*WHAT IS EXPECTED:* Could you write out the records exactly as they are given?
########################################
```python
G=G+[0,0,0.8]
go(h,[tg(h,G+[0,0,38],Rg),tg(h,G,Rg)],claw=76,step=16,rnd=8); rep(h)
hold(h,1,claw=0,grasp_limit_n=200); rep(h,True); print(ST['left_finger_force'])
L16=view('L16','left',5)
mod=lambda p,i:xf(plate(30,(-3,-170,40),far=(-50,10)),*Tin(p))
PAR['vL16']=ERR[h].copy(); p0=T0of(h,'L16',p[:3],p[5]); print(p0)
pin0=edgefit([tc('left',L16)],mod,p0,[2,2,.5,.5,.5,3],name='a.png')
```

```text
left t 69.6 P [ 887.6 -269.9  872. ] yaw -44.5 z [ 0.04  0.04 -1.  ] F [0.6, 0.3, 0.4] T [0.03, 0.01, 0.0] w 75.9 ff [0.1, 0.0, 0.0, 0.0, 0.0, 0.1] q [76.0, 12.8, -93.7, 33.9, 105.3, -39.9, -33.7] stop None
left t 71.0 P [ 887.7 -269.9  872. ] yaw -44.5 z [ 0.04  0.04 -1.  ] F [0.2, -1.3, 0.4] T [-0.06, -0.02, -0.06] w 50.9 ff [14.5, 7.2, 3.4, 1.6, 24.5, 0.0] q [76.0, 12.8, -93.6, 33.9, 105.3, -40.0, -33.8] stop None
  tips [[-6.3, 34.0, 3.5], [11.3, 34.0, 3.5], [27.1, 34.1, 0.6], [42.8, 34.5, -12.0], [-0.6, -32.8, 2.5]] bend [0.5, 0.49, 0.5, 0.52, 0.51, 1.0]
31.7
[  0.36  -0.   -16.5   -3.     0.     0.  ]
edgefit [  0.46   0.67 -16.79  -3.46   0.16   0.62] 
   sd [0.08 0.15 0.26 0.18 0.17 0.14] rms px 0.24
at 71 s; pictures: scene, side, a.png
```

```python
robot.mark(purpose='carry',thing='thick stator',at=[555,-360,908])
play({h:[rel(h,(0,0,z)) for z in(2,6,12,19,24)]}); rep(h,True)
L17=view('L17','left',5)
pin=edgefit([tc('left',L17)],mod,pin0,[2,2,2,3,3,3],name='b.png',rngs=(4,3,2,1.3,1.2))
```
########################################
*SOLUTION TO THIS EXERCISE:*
```python
G=G+[0,0,0.8]
go(h,[tg(h,G+[0,0,38],Rg),tg(h,G,Rg)],claw=76,step=16,rnd=8); rep(h)
hold(h,1,claw=0,grasp_limit_n=200); rep(h,True); print(ST['left_finger_force'])
L16=view('L16','left',5)
mod=lambda p,i:xf(plate(30,(-3,-170,40),far=(-50,10)),*Tin(p))
PAR['vL16']=ERR[h].copy(); p0=T0of(h,'L16',p[:3],p[5]); print(p0)
pin0=edgefit([tc('left',L16)],mod,p0,[2,2,.5,.5,.5,3],name='a.png')
```

```text
left t 69.6 P [ 887.6 -269.9  872. ] yaw -44.5 z [ 0.04  0.04 -1.  ] F [0.6, 0.3, 0.4] T [0.03, 0.01, 0.0] w 75.9 ff [0.1, 0.0, 0.0, 0.0, 0.0, 0.1] q [76.0, 12.8, -93.7, 33.9, 105.3, -39.9, -33.7] stop None
left t 71.0 P [ 887.7 -269.9  872. ] yaw -44.5 z [ 0.04  0.04 -1.  ] F [0.2, -1.3, 0.4] T [-0.06, -0.02, -0.06] w 50.9 ff [14.5, 7.2, 3.4, 1.6, 24.5, 0.0] q [76.0, 12.8, -93.6, 33.9, 105.3, -40.0, -33.8] stop None
  tips [[-6.3, 34.0, 3.5], [11.3, 34.0, 3.5], [27.1, 34.1, 0.6], [42.8, 34.5, -12.0], [-0.6, -32.8, 2.5]] bend [0.5, 0.49, 0.5, 0.52, 0.51, 1.0]
31.7
[  0.36  -0.   -16.5   -3.     0.     0.  ]
edgefit [  0.46   0.67 -16.79  -3.46   0.16   0.62] 
   sd [0.08 0.15 0.26 0.18 0.17 0.14] rms px 0.24
at 71 s; pictures: scene, side, a.png
```

```python
robot.mark(purpose='carry',thing='thick stator',at=[555,-360,908])
play({h:[rel(h,(0,0,z)) for z in(2,6,12,19,24)]}); rep(h,True)
L17=view('L17','left',5)
pin=edgefit([tc('left',L17)],mod,pin0,[2,2,2,3,3,3],name='b.png',rngs=(4,3,2,1.3,1.2))
```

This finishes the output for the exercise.